Richmond was hailed King on the field of battle by his victorious army, and Stanley placed the crown of England on his brow. It was in the calm evening twilight of that tumultuous day when Rhys, Stanley, and the King met together in the tent of the fallen tyrant.

"You have both done bravely, my gallant friends," said the King, "this well-fought field is yours. This day, will heal, I trust, the distractions of this unhappy country. Rise, Sir Rhys ap Thomas," he said to the kneeling warrior, “the honour of knighthood is justly thine; and hereafter, in token of this day's service, and the life that I owe to thy valour, I shall call thee Father Rhys." The two knights divided the spoil of the tyrant's tent.

Sir Rhys ap Thomas maintained the fame of his high character in all the bitter conflicts of the reign of Henry the Seventh. He was created a Knight Banneret, loaded with honours, and had conferred upon him the government of Wales. He attended his sovereign in the expedition to France, and took part with the besieging army at Boulogne. When peace was concluded with Louis XI. that artful monarch sent a pension of two hundred marks to Sir Rhys, as he had done to most of Henry's counsellors. Sir Rhys, considering it only in the shape of a bribe, indignantly spurned the offer. "Tell thy master," said he to the messenger, "that if he intends by this to relieve my wants he has sent too little; but if he proposes to corrupt my mind or stagger my fidelity, his kingdom would not be enough."

The reign of Henry VII., though comparatively peaceful, gave rise to two extraordinary impostures, in the pretensions of Lambert Simnel and Perkin Warbeck to the crown of England. In the severe conflicts of Stoke and Blackheath, which were the consequence, Sir Rhys bore a distinguished part. In the first, the eager valour of the Welsh hero had nearly cost him his life; for, pressing forward before his men in an encounter with one of the Irish commanders, he was beset by several of the enemy, and only rescued from destruction by the timely aid of the Earl of Shrewsbury, who flew to his assistance. After the battle the King, who had been informed of his narrow escape, addressed him jocularly"How now, Father Rhys, how likest thou the entertainment here? Whether is it better, eating leeks in Wales, or shamrocks among the Irish?" "Both, certainly, but coarse fare,” replied Rhys, "yet either would seem a feast with such a companion," pointing gratefully to the earl who had rescued him.
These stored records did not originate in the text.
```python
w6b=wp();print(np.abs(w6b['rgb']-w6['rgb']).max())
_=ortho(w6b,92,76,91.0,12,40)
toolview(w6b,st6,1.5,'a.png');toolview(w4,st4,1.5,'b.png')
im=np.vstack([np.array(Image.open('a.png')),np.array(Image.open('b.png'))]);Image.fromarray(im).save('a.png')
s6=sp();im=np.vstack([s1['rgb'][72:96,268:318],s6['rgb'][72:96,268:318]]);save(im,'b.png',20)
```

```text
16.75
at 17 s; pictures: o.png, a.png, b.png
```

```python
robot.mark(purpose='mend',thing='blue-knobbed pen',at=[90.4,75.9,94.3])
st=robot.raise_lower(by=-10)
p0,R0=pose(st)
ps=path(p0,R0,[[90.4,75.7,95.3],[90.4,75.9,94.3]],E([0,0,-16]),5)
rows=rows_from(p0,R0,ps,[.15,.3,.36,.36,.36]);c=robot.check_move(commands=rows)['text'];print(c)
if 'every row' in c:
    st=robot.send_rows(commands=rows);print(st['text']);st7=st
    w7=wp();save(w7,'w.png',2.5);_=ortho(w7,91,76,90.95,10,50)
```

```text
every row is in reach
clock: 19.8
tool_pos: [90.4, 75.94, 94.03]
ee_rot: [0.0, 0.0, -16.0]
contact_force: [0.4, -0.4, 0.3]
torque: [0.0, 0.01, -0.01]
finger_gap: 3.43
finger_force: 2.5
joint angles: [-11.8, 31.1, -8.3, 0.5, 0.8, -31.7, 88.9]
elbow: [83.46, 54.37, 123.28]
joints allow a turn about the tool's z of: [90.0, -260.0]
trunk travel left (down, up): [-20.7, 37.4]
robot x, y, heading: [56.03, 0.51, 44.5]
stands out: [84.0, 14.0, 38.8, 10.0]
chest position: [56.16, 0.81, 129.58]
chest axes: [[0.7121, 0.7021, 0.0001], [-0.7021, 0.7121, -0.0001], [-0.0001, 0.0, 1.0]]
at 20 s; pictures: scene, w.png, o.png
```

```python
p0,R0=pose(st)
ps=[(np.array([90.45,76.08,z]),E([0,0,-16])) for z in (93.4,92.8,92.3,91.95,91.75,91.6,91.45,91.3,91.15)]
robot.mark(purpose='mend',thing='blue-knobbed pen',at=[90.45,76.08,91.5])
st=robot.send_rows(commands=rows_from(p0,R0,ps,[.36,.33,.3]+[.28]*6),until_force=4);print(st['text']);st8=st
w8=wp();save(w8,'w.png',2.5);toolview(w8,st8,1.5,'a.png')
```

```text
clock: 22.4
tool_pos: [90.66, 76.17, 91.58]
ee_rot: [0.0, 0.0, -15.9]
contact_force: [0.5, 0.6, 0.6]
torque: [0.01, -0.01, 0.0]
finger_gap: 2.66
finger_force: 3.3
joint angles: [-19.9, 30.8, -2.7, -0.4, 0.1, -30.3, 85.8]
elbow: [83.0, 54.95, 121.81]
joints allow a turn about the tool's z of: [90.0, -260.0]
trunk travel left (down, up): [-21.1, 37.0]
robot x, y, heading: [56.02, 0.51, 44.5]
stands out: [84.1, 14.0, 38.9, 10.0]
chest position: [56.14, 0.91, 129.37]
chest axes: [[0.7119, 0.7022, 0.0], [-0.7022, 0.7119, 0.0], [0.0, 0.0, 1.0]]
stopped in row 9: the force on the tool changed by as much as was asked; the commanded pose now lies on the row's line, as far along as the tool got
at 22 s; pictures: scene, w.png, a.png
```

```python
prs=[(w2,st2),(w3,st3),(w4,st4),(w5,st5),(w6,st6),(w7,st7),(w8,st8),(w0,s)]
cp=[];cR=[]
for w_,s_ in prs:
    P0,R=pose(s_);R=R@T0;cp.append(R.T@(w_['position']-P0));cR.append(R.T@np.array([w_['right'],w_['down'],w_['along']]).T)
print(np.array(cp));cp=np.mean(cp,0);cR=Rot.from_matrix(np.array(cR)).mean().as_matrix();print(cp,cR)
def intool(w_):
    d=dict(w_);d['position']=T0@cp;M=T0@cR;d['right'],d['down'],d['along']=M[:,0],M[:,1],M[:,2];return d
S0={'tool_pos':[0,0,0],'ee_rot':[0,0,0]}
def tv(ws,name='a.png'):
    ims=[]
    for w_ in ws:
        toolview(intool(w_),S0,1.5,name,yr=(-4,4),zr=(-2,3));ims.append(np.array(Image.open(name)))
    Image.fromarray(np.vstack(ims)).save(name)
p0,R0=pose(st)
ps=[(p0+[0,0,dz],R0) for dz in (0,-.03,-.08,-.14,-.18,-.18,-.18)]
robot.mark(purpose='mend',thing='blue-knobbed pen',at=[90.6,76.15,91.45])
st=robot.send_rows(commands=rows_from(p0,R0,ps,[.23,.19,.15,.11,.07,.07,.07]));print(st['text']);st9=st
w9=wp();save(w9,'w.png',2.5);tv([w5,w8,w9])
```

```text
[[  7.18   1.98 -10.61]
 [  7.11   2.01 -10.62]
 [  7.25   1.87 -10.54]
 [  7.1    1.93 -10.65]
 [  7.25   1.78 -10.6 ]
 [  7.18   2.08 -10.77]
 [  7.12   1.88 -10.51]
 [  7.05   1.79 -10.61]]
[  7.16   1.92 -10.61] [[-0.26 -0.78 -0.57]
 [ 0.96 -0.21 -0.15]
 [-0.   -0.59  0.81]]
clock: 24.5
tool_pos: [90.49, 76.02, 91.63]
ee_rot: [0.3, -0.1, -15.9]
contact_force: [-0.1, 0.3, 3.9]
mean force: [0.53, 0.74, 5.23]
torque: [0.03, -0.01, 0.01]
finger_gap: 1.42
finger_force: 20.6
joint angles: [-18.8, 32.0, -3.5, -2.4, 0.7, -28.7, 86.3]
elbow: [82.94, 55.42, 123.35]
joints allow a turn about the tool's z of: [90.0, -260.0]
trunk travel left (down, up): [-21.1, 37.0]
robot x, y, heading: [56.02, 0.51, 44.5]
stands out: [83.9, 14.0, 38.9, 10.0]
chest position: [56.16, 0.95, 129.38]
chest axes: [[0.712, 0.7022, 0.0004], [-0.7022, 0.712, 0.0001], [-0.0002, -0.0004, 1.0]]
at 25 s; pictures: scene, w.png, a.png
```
In the succeeding reign of Henry VIII. he was equally distinguished. He possessed the Justiciaryship of the Principality, and gained great honours at the sieges of Tiruenne and Tournay, where he commanded the light horse. On his return he was invested with the office of Seneschal and Chancellor of the manors of Haverford West and Rhos, in Pembrokeshire. The latter days of the old warrior were spent in the peaceful retirement of Carew Castle, amidst the mimic exhibitions of those martial spectacles the sanguinary realities of which had engaged and delighted his active life, and in the pageants and festivities of St. George, the patron saint of the order to which he belonged, which he celebrated with a splendour and magnificence that has become matter of history. In the year 1527 the veteran knight sunk to rest, and the holy fathers of the Priory of Carmarthen chaunted "requiescat in pace” over the mortal remains of

Sir Rhys ap Thomas.

CHAPTER XV.

PEMBRE HILL-LLANELLY-SWANSEA-NEATH-MARGAM-BRIDGEND

COWBRIDGE-LLANDAFF-CAERPHILLY.

WHEREE'R we gaze around, above, below,

What rainbow tints, what magic charms are found!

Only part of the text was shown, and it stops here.